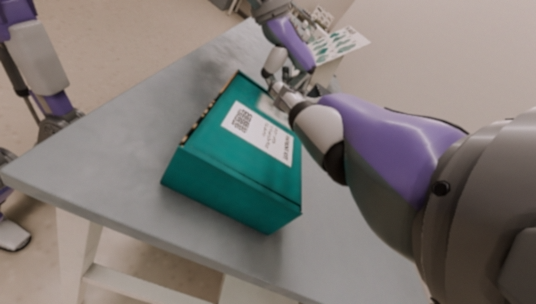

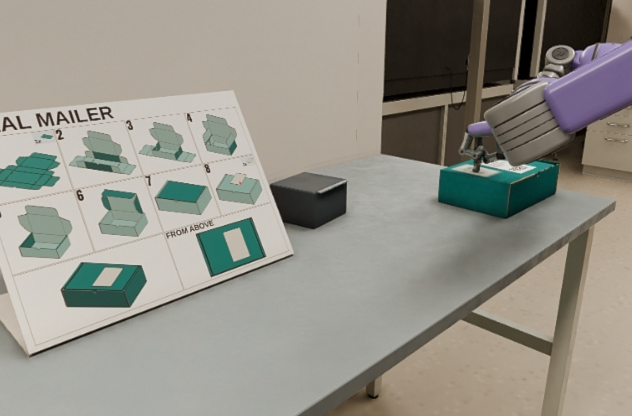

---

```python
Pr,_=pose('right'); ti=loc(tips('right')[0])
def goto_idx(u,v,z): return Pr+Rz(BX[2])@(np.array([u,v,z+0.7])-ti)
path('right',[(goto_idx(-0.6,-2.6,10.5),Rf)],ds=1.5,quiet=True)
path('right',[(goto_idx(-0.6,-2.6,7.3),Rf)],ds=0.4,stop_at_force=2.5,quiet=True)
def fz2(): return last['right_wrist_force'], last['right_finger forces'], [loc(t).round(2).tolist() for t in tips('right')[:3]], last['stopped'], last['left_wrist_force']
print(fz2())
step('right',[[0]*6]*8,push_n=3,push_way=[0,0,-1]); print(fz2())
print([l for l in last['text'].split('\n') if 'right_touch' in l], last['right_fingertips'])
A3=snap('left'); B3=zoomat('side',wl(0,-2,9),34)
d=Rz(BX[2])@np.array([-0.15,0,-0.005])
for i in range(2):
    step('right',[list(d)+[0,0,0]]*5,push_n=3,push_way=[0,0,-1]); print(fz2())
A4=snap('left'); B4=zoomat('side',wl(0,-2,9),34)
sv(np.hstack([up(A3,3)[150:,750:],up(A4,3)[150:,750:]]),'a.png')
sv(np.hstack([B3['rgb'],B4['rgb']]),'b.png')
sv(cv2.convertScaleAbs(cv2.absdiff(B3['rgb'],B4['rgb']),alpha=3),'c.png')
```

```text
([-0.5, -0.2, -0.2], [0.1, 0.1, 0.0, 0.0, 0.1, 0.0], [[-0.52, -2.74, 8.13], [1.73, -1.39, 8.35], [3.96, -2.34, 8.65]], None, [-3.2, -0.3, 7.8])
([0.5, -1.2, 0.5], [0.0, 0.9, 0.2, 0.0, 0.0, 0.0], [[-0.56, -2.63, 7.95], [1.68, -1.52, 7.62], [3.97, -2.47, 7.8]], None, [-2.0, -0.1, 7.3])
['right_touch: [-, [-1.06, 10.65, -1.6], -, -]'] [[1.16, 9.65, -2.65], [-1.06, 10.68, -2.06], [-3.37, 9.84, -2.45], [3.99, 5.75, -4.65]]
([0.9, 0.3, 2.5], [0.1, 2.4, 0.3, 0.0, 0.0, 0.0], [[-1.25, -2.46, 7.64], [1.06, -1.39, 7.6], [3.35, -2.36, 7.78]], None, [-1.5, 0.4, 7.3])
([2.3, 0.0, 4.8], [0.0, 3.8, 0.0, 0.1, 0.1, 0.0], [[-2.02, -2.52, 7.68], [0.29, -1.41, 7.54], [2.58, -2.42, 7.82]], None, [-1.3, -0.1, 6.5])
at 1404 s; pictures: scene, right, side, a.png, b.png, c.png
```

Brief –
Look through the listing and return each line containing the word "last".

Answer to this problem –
def fz2(): return last['right_wrist_force'], last['right_finger forces'], [loc(t).round(2).tolist() for t in tips('right')[:3]], last['stopped'], last['left_wrist_force']
print([l for l in last['text'].split('\n') if 'right_touch' in l], last['right_fingertips'])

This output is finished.